There was another pause. “Let's meet,” she said. “Someplace private.”

“Better not be my place. I have a roommate. He'll hear everything.”

“Come to Roble. I have a single.”

“See you in five.”

 

SEVEN

A jet wheeled to a stop on a tiny runway in the Central Pacific. The hatch clicked open, and a stairwell appeared. Dan Chatham stepped onto the landing and let the warm breeze of the equator embrace him.


Yokwe,
Omelek Island,” he muttered.
Hello, Omelek Island.

He swept the terrain with gray, baggy eyes that moved erratically. He was a thickset man who looked as if he'd played professional football early on and escaped any form of physical exertion since. It was just an appearance; he'd never actually set foot on a gridiron.
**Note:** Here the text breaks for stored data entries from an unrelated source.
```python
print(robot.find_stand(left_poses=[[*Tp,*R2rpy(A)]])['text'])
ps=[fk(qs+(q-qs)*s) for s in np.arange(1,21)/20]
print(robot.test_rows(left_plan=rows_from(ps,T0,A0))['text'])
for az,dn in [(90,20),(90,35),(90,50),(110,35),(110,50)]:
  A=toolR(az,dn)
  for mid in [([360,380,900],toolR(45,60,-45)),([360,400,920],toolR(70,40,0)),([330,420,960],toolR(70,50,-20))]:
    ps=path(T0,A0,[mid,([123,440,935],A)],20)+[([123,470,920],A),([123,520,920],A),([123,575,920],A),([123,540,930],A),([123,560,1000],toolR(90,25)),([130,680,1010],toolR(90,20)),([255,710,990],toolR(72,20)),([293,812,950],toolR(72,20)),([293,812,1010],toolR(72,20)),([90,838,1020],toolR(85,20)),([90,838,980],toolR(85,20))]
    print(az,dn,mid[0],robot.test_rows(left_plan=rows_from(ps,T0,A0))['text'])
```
Scraggly trees covered the island, a sheet of green growing on reef rock somewhere between Hawaii and Australia. Over time, coral, mollusks, and other remnants of marine life had accumulated to form the island. A bent road carved through its eight acres.

Chatham glanced up at a cloudless sky and surveyed the stars, a thousand lights winking back at him.

A voice broke his meditation.

“Mr. Chatham, sir?” At the base of the stairs stood a young man in uniform, his expression stiff as his spine. “Airman Gibbs. Welcome to the Marshall Islands, sir.”

“Thank you,” Chatham replied, adjusting his suit. “At ease, soldier, or you'll fall over.”

“Yes, sir.” The airman bowed his head with no change in posture. “We didn't expect you this early. Luckily we're ahead of schedule. I'm assigned to escort you to the control room, where you'll be able to watch the process.”